EPIPHANY 2021

"House Rules"

Steve DeNeff | January 2021

“In physics, we used to think that all the energy was in the particles of the atom; now it seems that energy is, in fact, in the space between the particles.  The same is true of our relationships: It’s not either person, it’s something that happens when we are together, like a structure we’re building by the way we interact.”  (Robt. Hall, This Land of Strangers, p. 116).
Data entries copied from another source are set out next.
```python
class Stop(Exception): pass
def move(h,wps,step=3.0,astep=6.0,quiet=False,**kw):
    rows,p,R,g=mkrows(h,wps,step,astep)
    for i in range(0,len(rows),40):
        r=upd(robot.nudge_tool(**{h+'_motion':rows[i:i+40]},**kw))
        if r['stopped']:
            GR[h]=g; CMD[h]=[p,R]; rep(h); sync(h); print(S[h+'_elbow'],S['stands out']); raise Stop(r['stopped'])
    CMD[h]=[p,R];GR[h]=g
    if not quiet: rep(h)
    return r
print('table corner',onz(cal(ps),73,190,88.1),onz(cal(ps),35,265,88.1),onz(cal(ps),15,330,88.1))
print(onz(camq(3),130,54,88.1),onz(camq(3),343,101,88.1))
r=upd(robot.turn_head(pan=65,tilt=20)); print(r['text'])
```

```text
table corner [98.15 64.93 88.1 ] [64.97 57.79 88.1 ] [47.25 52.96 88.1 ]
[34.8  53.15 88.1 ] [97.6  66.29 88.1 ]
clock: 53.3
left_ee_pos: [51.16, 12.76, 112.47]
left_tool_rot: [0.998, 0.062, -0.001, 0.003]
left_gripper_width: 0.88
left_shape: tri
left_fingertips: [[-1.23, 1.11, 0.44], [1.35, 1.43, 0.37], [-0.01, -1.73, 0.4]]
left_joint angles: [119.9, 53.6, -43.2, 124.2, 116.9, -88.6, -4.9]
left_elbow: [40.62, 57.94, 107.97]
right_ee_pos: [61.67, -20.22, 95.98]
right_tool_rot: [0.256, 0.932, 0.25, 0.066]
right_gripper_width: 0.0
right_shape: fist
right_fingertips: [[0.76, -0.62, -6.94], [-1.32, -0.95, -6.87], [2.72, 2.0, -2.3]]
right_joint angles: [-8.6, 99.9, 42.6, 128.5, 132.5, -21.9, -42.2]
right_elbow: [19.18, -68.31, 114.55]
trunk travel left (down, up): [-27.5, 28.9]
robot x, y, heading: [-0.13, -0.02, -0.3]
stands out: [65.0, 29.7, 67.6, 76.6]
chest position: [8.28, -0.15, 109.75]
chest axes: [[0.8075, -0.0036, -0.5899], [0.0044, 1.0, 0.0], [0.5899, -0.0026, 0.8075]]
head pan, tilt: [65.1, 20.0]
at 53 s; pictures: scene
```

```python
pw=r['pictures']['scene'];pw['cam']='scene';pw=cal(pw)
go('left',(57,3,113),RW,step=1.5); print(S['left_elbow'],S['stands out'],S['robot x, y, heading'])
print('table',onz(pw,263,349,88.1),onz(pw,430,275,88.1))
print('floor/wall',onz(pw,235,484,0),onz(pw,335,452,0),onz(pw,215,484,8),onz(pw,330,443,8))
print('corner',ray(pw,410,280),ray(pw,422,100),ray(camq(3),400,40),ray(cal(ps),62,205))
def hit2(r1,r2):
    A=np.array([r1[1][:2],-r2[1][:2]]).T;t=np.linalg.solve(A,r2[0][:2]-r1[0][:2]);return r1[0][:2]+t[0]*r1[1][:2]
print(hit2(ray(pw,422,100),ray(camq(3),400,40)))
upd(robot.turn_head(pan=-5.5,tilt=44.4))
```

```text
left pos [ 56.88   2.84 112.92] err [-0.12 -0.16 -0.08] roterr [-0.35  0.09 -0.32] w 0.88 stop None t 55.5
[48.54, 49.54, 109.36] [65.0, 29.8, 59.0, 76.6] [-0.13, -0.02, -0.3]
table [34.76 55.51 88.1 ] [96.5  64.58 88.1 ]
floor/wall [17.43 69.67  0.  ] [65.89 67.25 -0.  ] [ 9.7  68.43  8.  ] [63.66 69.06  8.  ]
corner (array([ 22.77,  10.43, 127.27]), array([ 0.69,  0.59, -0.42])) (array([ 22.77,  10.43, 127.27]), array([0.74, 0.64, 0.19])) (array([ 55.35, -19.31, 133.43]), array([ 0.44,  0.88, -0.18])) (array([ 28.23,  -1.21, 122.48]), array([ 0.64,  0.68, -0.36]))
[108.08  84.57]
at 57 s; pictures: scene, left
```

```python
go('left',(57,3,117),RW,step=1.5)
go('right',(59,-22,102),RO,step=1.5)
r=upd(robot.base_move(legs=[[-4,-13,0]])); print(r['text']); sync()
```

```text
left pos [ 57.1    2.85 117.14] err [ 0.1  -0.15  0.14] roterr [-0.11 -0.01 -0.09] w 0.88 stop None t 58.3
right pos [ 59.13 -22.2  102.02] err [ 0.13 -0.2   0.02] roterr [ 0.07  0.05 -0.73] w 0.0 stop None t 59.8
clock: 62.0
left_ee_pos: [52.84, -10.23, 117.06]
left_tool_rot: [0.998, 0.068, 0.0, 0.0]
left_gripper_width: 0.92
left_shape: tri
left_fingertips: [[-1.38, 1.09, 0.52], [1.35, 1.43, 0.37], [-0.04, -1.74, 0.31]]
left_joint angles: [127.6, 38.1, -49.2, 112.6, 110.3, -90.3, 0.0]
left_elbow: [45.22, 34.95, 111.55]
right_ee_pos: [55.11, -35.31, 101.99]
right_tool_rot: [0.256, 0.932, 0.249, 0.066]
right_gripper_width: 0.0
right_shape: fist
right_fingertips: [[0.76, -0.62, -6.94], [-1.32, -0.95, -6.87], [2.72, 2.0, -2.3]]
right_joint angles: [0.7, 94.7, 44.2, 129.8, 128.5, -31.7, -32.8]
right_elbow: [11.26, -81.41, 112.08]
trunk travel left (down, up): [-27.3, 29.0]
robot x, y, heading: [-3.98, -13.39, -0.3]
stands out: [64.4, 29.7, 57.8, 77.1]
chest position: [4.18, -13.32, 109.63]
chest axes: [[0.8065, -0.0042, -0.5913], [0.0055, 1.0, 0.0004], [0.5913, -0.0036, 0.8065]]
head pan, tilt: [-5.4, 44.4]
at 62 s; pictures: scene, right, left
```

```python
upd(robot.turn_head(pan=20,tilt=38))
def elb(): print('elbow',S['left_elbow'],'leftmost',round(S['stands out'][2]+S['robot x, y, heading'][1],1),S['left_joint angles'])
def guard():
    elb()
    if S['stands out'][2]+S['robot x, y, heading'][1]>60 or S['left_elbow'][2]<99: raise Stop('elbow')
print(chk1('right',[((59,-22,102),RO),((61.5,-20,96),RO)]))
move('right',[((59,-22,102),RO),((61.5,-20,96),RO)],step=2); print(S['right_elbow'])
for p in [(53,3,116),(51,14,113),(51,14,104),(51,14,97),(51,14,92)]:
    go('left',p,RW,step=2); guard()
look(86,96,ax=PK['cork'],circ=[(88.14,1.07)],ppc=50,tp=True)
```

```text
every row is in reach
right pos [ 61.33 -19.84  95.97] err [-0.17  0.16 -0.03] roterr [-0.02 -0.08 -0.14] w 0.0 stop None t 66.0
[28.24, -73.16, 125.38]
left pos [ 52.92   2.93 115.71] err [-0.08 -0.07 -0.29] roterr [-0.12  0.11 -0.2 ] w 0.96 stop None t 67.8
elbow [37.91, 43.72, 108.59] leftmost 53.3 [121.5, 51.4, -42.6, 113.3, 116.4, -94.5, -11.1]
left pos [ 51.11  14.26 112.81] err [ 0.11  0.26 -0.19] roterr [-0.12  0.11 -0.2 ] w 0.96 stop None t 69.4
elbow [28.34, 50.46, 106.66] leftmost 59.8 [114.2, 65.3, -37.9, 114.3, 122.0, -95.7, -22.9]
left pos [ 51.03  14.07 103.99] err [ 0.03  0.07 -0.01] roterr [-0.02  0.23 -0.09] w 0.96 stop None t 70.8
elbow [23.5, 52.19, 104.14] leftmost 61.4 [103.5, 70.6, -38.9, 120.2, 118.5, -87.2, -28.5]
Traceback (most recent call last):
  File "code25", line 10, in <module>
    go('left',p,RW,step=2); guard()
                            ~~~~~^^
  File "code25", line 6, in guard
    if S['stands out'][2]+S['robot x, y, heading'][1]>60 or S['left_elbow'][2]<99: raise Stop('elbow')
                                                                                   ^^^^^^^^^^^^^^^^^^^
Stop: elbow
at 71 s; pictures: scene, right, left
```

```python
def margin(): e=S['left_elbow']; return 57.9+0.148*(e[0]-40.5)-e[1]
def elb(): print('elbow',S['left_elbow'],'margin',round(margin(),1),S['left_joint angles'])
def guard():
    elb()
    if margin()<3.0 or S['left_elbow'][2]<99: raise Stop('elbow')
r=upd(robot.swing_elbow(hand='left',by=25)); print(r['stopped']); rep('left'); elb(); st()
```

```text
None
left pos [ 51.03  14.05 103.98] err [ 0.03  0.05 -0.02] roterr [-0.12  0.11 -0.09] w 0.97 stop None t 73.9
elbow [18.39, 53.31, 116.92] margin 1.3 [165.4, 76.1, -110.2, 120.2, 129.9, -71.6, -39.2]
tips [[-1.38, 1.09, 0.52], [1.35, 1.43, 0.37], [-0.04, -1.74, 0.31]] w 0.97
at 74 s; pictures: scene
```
            Each of us was conceived in communion and was made for it.  We flourish in long term, healthy relationships.  But changes in the culture have made these relationships rare and more difficult to maintain.
            Technology has turned us inward while pretending to make us more social.  Social media has divided us into ideological tribes, each with its own information and voice.  A global pandemic, at least the fear of it, has turned our closest friends into health threats and moved us apart through social distancing.  Then, in a series of social issues stemming from racial injustice, we’ve discovered that our biases and our convictions are not the same.  So powerful are these forces that even the most intimate friendships have been strained.  We still need each other, but we’re tired of each other.
            Two primal communities we would normally turn to – the family and the Church – are themselves affected by the chaos.  In the very places we once learned the attitudes and norms that carry us into our adult years, we are learning instead of selfish ambition and strife.  It has never been harder to practice the shift from Me to We, but it has never been more urgent.  What if we could connect these two communities, the family and the church, to make the family an ecclesia domestica (a church in miniature) and the Church an extended family?  What if we offered an alternative family to those without one? 
            The Christian response begins with the incarnation of God to a family at Christmas and continues with the revelation of Christ thru Epiphany.  But Epiphany is not just the revelation of Jesus, but Jesus’ revelation of God. According to Jesus, God is different than we thought.  He is like Jesus.  This mean, “there is no unknown God behind the back of Jesus for us to fear; to see Jesus is to see the very face of God,” (Torrance, Preaching Christ Today, p.55).  In fact, according to Jesus, God is a Community of different Persons who are not only with each other, but in each other.  And the qualities of this Community are found, not only in each Person, but in the Space between them.  That is, the attributes of God are not static qualities that each member of the Trinity possesses, but dynamic qualities that describe the way they interact.  Power, love and glory are not only in these members of the Trinity, but betweenthem.  To understand the God that Jesus knew, we must understand the Community that sent him.  When he speaks for acts in ways that seem curious, we must ask not only, “Why did he do that?” but “Where did he learn that?”  Read like this, the gospels reveal the inbreaking of one Community (His) in the midst of another (ours).  Epiphany, then, is not only the revelation of Jesus, but Jesus’ revelation of the Holy Community he embodied. 
            The metaphor most commonly used by Jesus to describe this Community is the family.  According to Jesus, God is a Father, and the people of God are brothers and sisters who relate to Him as Father: “Be mature as your Father is mature . . . When your Father sees what is done in secret, He will reward you openly . . . This, then, is how you should pray: ‘Our Father in heaven’ . . . (for) your Father knows what you need even before you ask.”  Jesus is calling for a revolutionary change in the way we see each other and in the way we live together.  According to Jesus, we belong to God’s Family more than to our own.  Our brothers and sisters are not siblings born to the same mother, but friends – or even strangers – born again to the same Father.  They are “those who do the will of (his) Father in heaven,” (Matt. 12:50).  And the way that they interact – the space between them – is an expression of these deeper ties.  They settle their differences, keep their vows, open their homes and give to those who cannot pay them back, not because these things are right, but because by doing them they “become sons and daughters of their Father in heaven,” (Matt. 5:45).  From the beginning, Jesus calls for what one has called “a deep and shocking disloyalty to the human, nation-defining, family that his hearers knew,” (in Jesus and the Victory of God, p. 430). 
            With the dissolution of the family in our society, many people are asking, “Is there another family I can belong to, a place where I can be genuine and loved?”  The more isolated our society becomes, the more urgent are these questions, whether we articulate them or not, and the more urgent our response.  This year, during Epiphany, we’ll read the gospels again, this time with a different eye.  Instead of asking what they reveal about Jesus, we’ll search for what they reveal about the Father and the Son (and the Spirit).  What is the chemistry between them?  How do we imitate those qualities in our own communities?  What are the house rules for building the household of God, whether in our homes or in our church?  And how do we practice these, no matter what our own families look like?  In other words, how can we make our own family a church in miniature, and our Church an extended family? 
            There are many possible answers but there’s time for only a few.  I will mention five, each with its portrait of a time in Jesus’ life when that quality was most evident.  These sermons are not instructions for building the perfect community, but they are prompts that will get us started.  Each week, I’ll provide the “why” and the “what,” but the listeners will need to gather in communities of their own to provide the “how.”